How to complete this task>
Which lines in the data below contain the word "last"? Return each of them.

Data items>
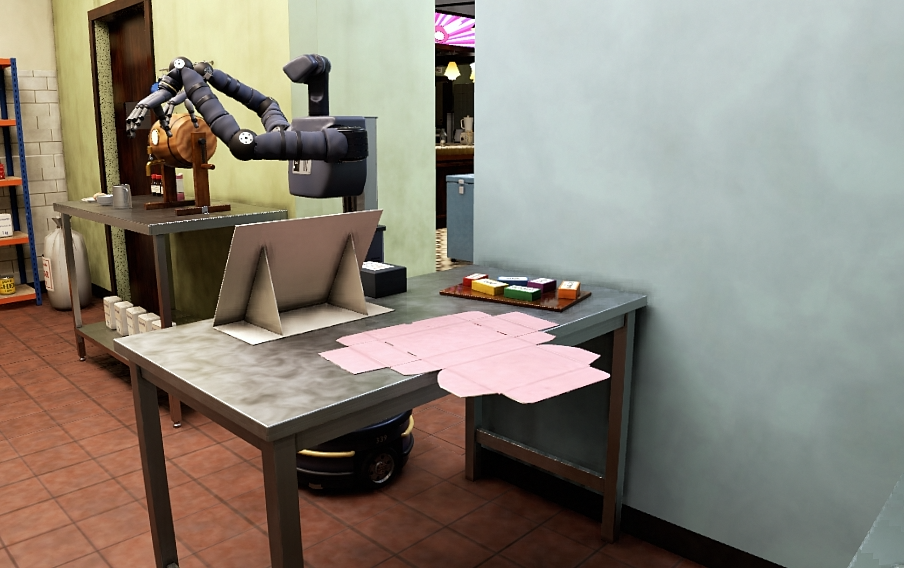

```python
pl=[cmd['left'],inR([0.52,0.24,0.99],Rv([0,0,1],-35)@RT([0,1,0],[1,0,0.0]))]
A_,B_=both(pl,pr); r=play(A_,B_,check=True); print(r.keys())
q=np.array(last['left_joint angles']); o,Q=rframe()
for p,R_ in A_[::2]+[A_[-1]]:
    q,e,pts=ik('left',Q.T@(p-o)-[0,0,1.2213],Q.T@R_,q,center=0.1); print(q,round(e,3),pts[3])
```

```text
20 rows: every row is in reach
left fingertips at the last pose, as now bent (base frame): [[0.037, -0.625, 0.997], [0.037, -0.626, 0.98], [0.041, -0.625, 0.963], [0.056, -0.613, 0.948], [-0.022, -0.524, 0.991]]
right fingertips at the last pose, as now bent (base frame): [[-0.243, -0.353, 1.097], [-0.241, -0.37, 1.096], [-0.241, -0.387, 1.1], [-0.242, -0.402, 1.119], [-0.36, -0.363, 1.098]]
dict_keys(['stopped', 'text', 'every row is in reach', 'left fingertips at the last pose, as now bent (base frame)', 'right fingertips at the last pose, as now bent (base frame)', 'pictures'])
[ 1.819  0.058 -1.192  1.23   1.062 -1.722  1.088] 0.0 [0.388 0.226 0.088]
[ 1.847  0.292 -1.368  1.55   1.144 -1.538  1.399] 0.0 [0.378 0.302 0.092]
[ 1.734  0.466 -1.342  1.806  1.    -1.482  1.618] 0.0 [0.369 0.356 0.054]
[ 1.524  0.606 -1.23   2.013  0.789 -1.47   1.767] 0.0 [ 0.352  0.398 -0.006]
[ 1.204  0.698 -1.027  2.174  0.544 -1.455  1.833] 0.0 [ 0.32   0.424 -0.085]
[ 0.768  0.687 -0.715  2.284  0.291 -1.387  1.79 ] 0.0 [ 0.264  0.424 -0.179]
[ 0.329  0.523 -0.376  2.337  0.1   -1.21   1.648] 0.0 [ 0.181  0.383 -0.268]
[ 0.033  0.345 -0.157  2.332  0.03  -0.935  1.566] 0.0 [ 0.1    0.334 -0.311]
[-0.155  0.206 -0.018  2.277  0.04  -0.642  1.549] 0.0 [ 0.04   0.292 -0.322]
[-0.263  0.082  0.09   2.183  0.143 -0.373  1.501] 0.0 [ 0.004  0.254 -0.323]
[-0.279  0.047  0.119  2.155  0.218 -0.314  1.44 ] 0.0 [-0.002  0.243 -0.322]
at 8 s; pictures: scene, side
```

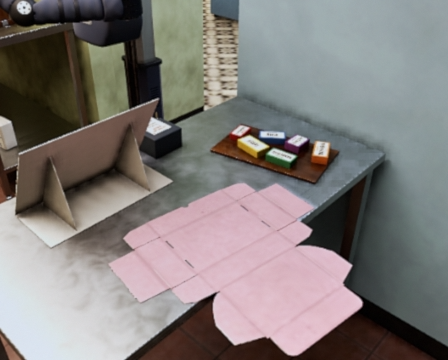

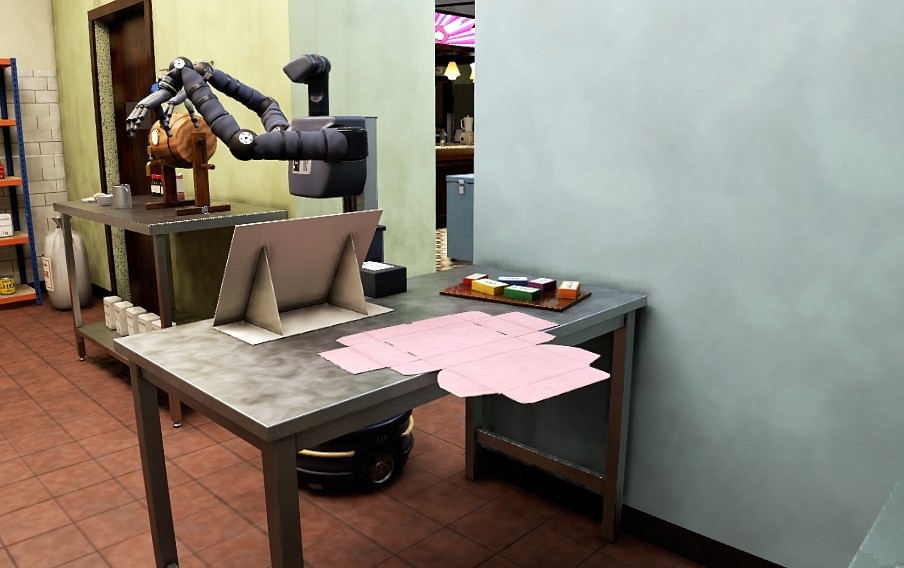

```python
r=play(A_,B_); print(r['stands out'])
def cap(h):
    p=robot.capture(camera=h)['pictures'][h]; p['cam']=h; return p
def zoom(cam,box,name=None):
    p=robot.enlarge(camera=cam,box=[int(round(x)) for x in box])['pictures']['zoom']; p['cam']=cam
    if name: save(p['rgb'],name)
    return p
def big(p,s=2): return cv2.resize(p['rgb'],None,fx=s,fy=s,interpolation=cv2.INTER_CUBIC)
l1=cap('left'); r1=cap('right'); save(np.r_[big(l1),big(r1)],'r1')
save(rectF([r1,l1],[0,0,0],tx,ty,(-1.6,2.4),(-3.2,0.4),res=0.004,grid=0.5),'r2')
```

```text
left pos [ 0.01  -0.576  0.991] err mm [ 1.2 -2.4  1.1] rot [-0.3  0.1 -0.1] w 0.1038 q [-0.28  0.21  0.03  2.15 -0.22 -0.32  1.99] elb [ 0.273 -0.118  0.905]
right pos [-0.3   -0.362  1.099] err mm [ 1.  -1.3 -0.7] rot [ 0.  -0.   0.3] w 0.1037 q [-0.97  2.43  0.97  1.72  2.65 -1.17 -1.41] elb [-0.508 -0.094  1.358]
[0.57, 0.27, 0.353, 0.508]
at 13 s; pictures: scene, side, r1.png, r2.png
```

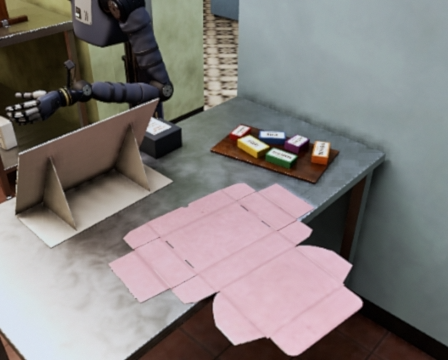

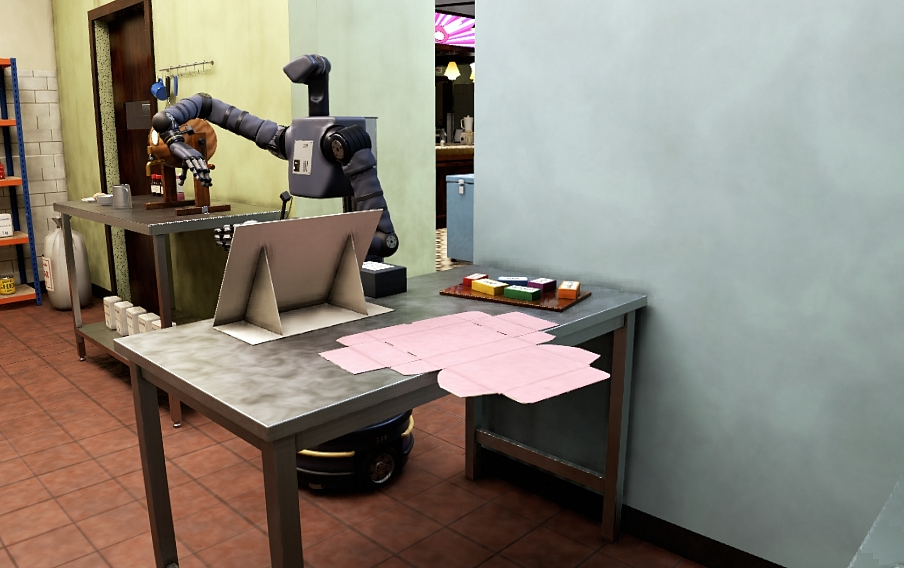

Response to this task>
q=np.array(last['left_joint angles']); o,Q=rframe()
left fingertips at the last pose, as now bent (base frame): [[0.037, -0.625, 0.997], [0.037, -0.626, 0.98], [0.041, -0.625, 0.963], [0.056, -0.613, 0.948], [-0.022, -0.524, 0.991]]
right fingertips at the last pose, as now bent (base frame): [[-0.243, -0.353, 1.097], [-0.241, -0.37, 1.096], [-0.241, -0.387, 1.1], [-0.242, -0.402, 1.119], [-0.36, -0.363, 1.098]]
dict_keys(['stopped', 'text', 'every row is in reach', 'left fingertips at the last pose, as now bent (base frame)', 'right fingertips at the last pose, as now bent (base frame)', 'pictures'])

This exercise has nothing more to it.